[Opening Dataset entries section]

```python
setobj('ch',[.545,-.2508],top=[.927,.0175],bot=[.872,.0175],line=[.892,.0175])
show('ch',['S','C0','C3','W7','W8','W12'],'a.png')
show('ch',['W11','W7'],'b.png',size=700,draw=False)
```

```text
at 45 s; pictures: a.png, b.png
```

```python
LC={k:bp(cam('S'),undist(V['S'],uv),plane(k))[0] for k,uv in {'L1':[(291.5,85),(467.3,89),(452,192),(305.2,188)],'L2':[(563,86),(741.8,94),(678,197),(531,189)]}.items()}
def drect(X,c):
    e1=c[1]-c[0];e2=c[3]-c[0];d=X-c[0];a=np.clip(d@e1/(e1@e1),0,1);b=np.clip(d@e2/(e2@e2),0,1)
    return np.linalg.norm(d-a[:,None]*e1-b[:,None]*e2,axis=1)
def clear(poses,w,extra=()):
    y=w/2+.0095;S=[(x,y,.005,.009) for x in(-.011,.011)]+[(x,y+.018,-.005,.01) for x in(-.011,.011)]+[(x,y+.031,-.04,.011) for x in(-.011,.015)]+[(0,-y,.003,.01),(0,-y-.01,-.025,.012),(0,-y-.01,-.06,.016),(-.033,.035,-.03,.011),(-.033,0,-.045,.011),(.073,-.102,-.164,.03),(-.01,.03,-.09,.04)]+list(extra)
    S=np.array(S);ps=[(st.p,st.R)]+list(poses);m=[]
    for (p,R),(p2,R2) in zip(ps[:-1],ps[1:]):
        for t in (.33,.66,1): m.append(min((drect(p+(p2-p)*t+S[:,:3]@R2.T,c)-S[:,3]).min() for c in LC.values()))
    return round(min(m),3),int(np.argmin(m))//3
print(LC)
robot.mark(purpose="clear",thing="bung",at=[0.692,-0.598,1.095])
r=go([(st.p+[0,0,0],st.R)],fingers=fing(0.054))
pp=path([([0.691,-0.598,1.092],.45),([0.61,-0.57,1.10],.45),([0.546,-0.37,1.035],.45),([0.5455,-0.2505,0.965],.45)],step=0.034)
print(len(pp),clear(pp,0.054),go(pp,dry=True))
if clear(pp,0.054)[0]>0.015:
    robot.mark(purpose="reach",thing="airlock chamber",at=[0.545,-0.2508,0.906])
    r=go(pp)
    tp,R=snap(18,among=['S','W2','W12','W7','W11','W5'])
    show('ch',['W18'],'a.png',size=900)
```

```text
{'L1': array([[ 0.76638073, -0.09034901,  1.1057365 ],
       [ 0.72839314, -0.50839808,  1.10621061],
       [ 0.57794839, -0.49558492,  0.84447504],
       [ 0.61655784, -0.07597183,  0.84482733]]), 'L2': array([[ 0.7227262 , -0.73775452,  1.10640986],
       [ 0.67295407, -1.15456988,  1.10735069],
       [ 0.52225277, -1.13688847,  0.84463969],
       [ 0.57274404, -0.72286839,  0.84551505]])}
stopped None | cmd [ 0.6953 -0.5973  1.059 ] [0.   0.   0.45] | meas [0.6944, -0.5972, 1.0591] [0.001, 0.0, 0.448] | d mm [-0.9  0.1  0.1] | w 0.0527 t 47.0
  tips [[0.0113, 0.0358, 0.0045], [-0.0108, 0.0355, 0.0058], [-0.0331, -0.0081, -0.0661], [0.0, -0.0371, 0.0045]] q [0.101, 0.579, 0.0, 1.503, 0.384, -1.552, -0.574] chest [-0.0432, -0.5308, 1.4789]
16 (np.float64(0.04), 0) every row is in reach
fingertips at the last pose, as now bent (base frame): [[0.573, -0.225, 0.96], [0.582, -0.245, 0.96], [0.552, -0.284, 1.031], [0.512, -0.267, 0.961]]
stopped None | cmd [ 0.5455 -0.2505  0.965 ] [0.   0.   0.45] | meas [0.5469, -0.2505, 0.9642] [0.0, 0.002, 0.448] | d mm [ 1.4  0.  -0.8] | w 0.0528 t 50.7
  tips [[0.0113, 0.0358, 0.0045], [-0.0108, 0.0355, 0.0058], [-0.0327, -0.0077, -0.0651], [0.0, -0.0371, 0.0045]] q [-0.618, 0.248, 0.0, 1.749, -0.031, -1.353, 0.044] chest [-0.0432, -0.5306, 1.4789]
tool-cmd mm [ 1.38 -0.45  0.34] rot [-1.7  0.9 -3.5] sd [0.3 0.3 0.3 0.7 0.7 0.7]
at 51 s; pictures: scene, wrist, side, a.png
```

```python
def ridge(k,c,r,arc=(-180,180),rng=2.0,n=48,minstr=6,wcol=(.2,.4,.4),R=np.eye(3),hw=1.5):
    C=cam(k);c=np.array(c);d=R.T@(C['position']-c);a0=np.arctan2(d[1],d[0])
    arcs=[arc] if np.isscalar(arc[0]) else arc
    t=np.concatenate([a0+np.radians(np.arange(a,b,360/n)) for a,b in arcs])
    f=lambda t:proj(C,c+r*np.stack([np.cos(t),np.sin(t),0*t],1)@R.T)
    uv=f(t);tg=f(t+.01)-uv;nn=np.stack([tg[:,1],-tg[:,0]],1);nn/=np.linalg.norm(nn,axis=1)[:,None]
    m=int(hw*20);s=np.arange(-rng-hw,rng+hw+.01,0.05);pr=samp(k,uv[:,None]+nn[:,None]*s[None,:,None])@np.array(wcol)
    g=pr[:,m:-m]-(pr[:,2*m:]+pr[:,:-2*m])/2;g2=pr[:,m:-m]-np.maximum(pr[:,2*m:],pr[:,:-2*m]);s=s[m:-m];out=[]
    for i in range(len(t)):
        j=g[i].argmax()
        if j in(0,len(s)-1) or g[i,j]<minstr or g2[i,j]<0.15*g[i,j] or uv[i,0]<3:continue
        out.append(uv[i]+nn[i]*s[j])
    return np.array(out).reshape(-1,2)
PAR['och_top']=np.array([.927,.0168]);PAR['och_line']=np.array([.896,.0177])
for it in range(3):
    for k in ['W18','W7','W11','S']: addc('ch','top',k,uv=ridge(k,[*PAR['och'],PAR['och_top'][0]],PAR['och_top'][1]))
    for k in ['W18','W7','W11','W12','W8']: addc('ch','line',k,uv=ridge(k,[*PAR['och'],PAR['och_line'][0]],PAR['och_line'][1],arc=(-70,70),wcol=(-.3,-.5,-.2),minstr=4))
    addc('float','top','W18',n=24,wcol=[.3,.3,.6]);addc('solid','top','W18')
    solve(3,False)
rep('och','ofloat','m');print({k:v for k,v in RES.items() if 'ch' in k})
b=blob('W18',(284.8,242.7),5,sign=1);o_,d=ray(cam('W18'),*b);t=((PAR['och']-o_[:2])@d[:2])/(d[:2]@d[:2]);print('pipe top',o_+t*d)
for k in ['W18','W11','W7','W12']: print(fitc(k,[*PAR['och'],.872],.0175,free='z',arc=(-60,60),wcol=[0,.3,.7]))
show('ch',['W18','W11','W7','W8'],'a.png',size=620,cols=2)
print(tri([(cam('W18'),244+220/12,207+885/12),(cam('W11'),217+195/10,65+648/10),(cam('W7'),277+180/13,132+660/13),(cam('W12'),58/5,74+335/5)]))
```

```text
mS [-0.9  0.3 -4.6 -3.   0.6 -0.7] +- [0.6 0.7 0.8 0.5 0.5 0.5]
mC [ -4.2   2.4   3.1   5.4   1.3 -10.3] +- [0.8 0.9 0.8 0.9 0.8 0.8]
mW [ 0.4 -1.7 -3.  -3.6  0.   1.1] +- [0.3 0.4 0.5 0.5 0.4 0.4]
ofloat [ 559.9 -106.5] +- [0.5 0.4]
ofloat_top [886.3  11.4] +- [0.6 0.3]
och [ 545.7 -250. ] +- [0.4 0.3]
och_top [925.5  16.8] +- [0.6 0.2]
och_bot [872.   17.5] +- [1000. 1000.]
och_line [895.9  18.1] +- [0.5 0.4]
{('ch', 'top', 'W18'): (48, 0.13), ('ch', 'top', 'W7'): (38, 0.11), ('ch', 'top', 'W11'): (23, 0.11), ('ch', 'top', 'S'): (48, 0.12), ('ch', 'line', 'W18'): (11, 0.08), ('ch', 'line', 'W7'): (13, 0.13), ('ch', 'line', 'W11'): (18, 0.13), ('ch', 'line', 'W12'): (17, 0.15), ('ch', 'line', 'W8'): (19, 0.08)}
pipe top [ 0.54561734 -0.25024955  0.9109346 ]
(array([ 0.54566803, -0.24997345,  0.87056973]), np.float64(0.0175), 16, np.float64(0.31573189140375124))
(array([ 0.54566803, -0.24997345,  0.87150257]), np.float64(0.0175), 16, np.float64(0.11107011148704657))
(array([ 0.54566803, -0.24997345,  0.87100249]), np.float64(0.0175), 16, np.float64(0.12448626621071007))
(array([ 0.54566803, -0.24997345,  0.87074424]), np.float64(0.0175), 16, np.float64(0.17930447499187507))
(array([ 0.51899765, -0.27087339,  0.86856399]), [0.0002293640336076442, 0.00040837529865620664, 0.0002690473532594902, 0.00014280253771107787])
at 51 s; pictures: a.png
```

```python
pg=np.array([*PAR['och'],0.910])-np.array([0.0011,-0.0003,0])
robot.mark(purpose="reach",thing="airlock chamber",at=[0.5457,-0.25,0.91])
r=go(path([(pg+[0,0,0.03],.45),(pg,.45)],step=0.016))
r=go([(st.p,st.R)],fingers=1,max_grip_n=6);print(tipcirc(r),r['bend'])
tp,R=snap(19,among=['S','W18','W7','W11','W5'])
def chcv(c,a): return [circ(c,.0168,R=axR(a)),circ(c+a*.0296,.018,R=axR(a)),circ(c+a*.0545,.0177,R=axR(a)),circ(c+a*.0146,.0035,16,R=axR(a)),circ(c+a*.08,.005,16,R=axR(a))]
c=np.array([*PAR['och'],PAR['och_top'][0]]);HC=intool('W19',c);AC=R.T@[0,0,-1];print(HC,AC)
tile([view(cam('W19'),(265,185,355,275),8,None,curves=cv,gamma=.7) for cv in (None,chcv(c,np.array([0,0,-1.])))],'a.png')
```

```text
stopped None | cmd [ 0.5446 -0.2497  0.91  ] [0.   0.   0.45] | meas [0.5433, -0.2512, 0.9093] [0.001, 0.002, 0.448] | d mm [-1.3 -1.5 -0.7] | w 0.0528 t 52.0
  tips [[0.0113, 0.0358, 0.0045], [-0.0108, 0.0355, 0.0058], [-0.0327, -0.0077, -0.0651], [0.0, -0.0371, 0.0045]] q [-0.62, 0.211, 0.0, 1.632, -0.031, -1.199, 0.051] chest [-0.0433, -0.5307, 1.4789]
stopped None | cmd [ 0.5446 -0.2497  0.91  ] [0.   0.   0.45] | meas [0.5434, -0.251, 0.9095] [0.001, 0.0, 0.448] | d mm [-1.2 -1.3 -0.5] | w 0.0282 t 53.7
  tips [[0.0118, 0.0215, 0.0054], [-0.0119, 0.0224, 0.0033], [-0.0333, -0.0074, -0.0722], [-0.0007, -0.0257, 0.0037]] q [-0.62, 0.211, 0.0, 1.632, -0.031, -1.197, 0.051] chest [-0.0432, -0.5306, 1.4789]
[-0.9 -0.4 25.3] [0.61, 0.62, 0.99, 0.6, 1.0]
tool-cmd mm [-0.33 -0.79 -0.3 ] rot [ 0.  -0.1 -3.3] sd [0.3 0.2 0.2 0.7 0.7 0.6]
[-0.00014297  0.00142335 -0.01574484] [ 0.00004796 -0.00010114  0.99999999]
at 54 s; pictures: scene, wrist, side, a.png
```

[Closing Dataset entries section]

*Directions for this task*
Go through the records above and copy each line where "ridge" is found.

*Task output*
def ridge(k,c,r,arc=(-180,180),rng=2.0,n=48,minstr=6,wcol=(.2,.4,.4),R=np.eye(3),hw=1.5):
    for k in ['W18','W7','W11','S']: addc('ch','top',k,uv=ridge(k,[*PAR['och'],PAR['och_top'][0]],PAR['och_top'][1]))
    for k in ['W18','W7','W11','W12','W8']: addc('ch','line',k,uv=ridge(k,[*PAR['och'],PAR['och_line'][0]],PAR['och_line'][1],arc=(-70,70),wcol=(-.3,-.5,-.2),minstr=4))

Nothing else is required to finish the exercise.